Zoom sur le phosphore
La fertilisation en phosphore est indispensable afin d’entretenir l’offre du sol et d’assurer un état nutritionnel satisfaisant des cultures. Le phosphore est le deuxième élément le plus important pour la croissance des cultures après l’azote. Il joue un rôle crucial dans la photosynthèse, le transfert d'énergie et la synthèse des acides nucléiques. Cependant, sa gestion est complexe en raison de sa dynamique particulière dans le sol et de sa très faible mobilité. Afin d’optimiser les apports, il est indispensable de comprendre la dynamique du phosphore et ses différentes formes dans les sols.

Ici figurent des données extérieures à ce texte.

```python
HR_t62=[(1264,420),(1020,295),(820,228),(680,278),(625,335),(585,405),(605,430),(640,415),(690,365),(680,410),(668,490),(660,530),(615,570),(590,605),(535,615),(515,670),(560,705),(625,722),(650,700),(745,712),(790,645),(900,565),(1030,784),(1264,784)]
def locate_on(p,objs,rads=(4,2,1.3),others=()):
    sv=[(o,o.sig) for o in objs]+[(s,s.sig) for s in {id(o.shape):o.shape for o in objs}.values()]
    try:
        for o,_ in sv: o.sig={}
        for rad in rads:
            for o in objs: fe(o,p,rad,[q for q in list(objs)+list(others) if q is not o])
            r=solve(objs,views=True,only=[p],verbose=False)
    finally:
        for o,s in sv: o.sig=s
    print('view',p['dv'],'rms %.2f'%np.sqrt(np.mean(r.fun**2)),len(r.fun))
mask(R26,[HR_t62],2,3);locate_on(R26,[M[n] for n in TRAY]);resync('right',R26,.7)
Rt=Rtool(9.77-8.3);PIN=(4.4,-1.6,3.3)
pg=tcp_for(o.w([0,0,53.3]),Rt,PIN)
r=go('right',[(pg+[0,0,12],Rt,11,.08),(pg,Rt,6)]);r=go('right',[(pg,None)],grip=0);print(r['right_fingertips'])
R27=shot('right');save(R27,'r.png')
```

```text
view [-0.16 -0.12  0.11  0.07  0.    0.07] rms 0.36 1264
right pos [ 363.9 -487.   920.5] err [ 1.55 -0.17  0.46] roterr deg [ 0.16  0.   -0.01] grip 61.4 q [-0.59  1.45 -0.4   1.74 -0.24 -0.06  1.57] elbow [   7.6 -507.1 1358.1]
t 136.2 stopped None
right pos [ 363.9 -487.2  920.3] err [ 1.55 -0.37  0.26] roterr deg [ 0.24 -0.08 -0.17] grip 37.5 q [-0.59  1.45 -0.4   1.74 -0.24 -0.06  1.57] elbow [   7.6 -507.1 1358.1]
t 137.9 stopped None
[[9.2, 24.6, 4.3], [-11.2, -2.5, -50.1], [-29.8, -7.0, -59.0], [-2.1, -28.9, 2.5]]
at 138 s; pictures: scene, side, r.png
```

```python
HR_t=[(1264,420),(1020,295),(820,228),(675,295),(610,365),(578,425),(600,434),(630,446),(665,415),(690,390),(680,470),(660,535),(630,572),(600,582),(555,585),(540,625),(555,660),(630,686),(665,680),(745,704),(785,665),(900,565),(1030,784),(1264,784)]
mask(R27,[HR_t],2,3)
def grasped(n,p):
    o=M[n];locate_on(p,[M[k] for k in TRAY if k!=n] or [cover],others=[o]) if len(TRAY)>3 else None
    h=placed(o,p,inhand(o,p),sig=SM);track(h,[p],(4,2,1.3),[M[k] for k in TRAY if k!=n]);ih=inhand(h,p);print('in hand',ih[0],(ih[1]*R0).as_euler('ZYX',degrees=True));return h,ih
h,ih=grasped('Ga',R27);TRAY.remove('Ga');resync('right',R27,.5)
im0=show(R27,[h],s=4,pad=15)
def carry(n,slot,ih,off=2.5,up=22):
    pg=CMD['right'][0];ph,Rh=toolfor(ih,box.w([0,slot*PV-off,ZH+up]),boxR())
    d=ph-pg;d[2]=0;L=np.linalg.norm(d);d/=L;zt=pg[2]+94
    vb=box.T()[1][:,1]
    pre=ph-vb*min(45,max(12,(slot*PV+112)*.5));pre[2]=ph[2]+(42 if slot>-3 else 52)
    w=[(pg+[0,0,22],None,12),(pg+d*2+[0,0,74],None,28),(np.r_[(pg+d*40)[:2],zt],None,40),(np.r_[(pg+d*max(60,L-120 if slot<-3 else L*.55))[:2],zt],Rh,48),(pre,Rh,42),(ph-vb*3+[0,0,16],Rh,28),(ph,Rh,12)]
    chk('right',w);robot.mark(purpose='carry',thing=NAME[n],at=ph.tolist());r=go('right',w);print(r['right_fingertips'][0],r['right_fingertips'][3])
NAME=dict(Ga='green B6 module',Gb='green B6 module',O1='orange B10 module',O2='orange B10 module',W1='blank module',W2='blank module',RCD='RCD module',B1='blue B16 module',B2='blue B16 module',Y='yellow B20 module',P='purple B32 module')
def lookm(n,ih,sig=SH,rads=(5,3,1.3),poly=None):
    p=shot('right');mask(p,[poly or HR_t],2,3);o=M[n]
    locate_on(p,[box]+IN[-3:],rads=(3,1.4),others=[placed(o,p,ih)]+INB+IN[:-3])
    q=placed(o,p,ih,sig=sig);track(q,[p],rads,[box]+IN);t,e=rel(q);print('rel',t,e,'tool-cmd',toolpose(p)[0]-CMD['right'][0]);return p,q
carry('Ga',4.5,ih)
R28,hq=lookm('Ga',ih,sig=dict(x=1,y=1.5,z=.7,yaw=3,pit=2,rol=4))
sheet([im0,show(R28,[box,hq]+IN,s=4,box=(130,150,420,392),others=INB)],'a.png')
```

Les formes du phosphore dans le sol :
Il existe plusieurs formes de phosphore dans le sol. Elles sont regroupées en deux grandes réserves :
1. Réserve organique de phosphore
Le phosphore est présent sous forme organique à hauteur de 50% à 70% dans le sol. Il s’agit du phosphore contenu dans l’humus du sol et la matière organique apportée (fumier, résidus de cultures...). Il n’est pas disponible directement et doit subir une phase de minéralisation pour pouvoir être absorbé par les cultures.
2. Réserve minérale de phosphore
Le reste du phosphore est du phosphore inorganique à hauteur de 30% à 50% qui comprend différentes formes :
Ions HPO4 2- et H2PO4- libres dans la solution du sol (directement assimilable par les cultures) ou adsorbés sur le complexe argilo-humique. Les ions adsorbées peuvent être échangés contre des ions négatifs, permettant leur remise en solution. Ils peuvent ainsi être prélevés par les cultures.
Phosphore lié aux minéraux du sol : phosphate de calcium en sols calcaire et phosphates d’aluminium en sols acides. Ces formes sont plus difficiles à extraire pour les cultures, une extraction lente par les racines des cultures est toutefois possible.
Les sols contiennent entre 400 et 1 200 kg/ha de phosphore potentiellement disponible, et jusqu’à 10 t/ha de phosphore total dans les sols les plus riches (incluant les formes de phosphore non assimilables par les cultures). La solution du sol ne contient que 0,1 à 0,4% du phosphore total. Il y est présent sous forme ionique immédiatement disponible pour les plantes (HPO4 2- et H2PO4-). C’est la seule forme assimilable par les racines.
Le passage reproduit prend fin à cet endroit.